As the fracas gathers momentum, thanks largely to frantic media coverage, the chief protagonists are making more and more scientifically irrational statements. Last week, for instance, the Sunday Times featured “Noakes makes a U-turn on dairy’s ‘green’ status”, and reported that one of his acolytes Dr Glen Hagemann has banned “slow-losing women” from his crash diet-courses.
Hogarth also nominated Tim Noakes as “Mampara of the week”, and I didn’t know whether I should laugh or cry.
Low-carb diets come and go
Back in the day when I was at university, Dr Atkins published a whole series of books on his version of the zero/very-low-carb, high-protein, high-fat diet – and made millions of dollars. He also founded an empire manufacturing zero-carb foods.
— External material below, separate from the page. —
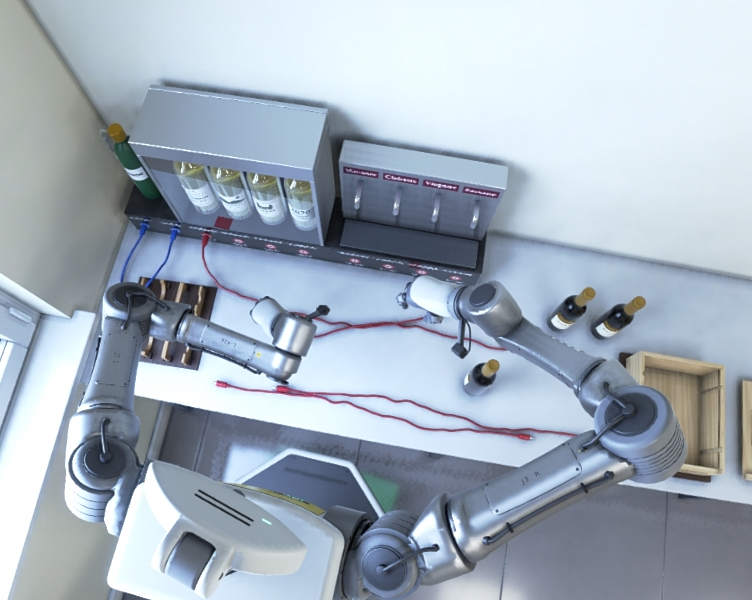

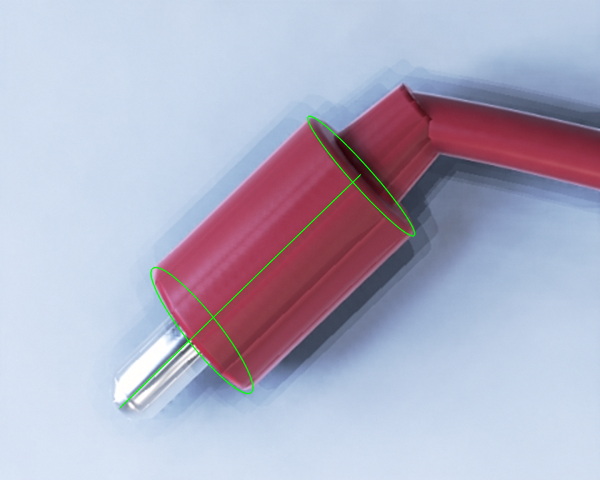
In the 21st century the low-carb, high-protein diet has been rediscovered and repackaged by a number of opportunistic authors, cashing in on the public’s unquenchable desire for a quick-fix diet miracle.
The same old story
In 2016, “The Metabolism Miracle” by Diane Kress, was hailed as a “New York Times Bestseller”. It promised “3 easy steps to regain control of your weight . . . permanently”. The author, Diane Kress, a registered dietician, practicing in the USA for more than twenty-five years, recommended an 8-week high-protein, low-carb detox period to allow the pancreas and the liver to rest and regenerate.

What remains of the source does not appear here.